02 April 2018

Accounting Trick

Marv, as I was trying to get to sleep, presented me with The Horse Riddle.




Skipping the stock market jargon used in the vid...

He starts with $60.  Actual cash on hand is $60.
Buys a horse.  He has actual cash on hand of $0 now.
Sells horse for $70.  Actual cash on hand is $70.
Buys horse back for $80.  Actual cash on hand is...

This is where the trick happens.

If he took on debt to gather the $80 then cash on hand is now -$10.

He now sells the horse for $90, repays the debt and has $80 cash on hand.  $20 profit.

The riddle doesn't say if he borrow money or not, nor does it state that our horse trader only has $60 on hand.

Let's try it again, but our trader has $1,000 on hand.
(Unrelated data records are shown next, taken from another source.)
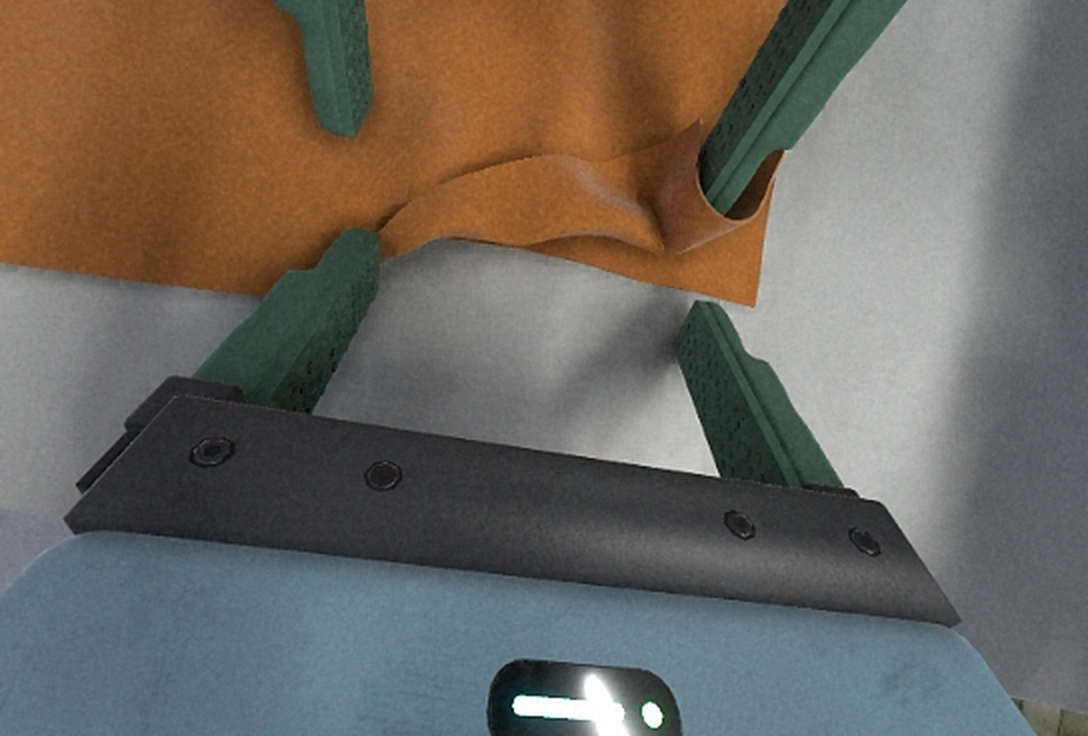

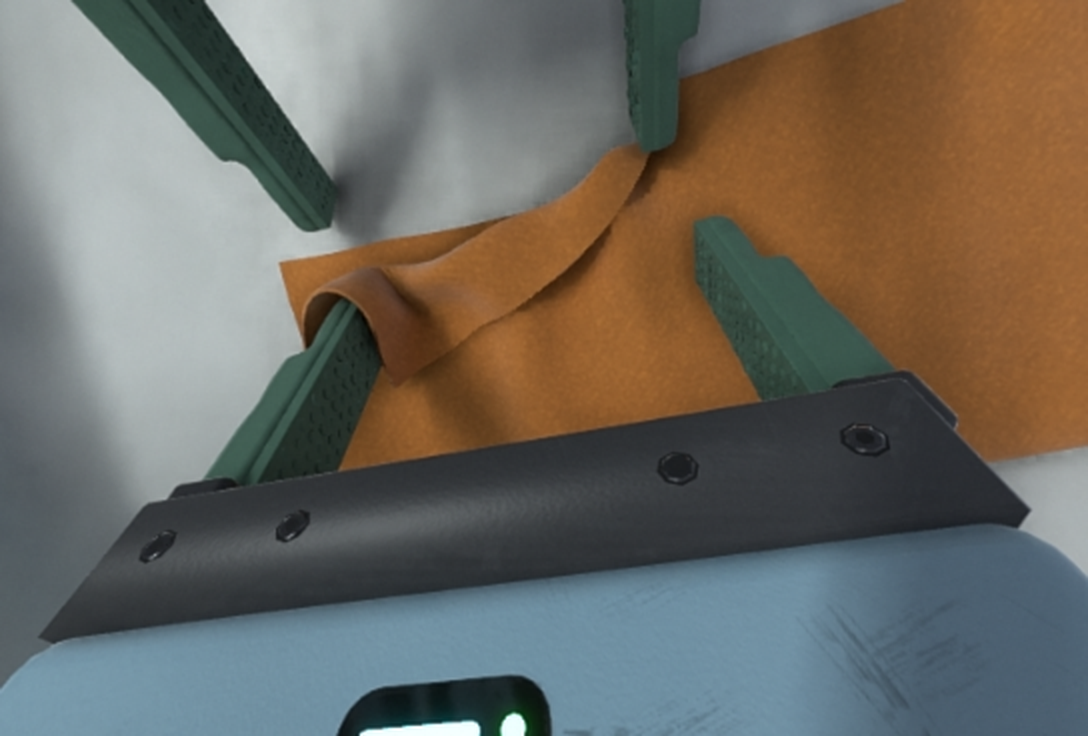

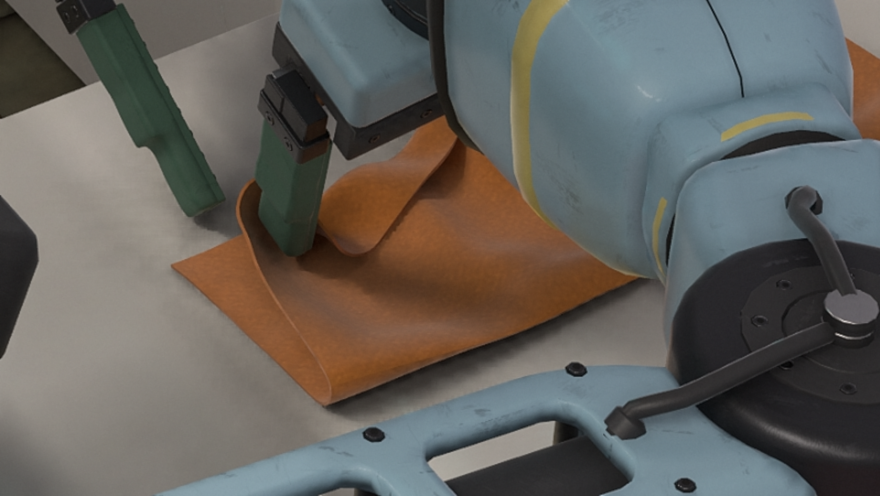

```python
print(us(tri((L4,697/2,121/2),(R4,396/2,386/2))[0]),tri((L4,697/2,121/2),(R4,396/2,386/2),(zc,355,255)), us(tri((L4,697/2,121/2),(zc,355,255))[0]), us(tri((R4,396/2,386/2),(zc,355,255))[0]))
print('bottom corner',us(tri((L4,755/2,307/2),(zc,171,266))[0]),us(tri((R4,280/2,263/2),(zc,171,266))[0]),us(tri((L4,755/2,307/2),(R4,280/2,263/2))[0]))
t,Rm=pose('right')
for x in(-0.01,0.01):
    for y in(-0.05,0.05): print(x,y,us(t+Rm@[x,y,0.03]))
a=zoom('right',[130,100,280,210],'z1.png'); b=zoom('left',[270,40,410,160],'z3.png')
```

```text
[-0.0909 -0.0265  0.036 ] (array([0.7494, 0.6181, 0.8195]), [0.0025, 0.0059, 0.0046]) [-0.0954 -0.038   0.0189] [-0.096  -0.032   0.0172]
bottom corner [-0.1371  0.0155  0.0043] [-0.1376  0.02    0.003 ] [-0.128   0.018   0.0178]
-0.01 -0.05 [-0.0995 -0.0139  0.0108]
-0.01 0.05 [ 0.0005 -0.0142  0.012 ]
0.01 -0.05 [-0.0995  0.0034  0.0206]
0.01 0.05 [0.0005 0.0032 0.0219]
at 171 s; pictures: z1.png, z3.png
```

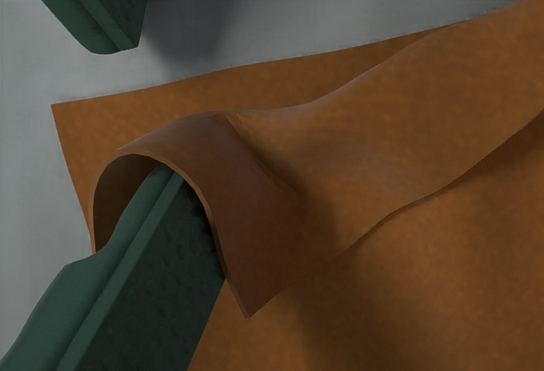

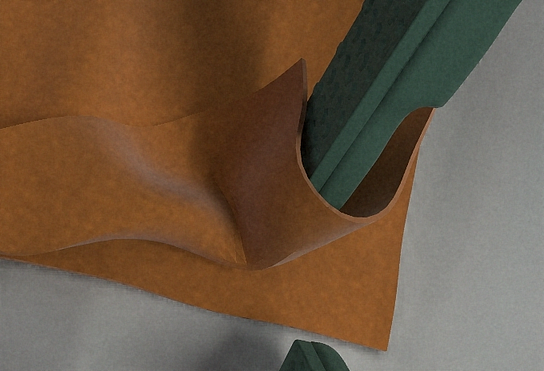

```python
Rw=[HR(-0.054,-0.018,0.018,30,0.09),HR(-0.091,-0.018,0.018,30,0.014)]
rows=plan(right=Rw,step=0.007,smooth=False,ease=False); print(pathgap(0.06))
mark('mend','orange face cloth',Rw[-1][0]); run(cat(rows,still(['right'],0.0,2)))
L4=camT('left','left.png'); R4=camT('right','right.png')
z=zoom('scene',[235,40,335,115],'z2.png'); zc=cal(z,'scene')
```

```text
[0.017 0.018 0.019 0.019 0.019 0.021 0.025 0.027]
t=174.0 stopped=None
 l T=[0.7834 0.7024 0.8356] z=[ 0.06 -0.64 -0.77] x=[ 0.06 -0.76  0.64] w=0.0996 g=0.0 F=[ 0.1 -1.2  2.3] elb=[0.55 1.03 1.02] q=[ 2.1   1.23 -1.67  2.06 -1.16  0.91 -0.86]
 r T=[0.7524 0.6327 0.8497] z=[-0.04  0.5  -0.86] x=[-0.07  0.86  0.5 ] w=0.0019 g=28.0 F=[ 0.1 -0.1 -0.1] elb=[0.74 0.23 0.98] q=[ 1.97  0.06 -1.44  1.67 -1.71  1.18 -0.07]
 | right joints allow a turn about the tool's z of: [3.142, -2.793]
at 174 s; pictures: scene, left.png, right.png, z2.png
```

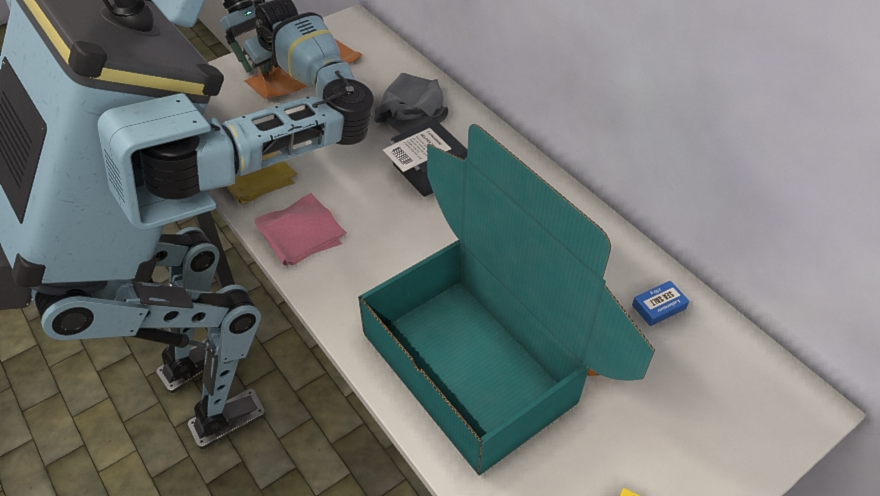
He starts with $1,000.  Actual cash on hand is $1,000.
Buys a horse for $60.  Actual cash on hand is $940 now.
Sells horse for $70.  Actual cash on hand is $1,010.
Buys horse back for $80.  Actual cash on hand is $930.
Sells horse for $90.  Actual cash on hand is $1,020.

Same $20 profit!

Because he's "borrowing" against his pile of cash rather than incurring debt.

HOWEVER

There's a non-transactional way of looking at it where the start position is compared to the final position.

Starts with $60, ends with $90.  $30 profit.  This method doesn't care how many steps are involved and what their values are.

VAT likes this method.  So do labor unions.

Please note, don't hit a friend with this puzzle at 0130 as they're trying to get to sleep.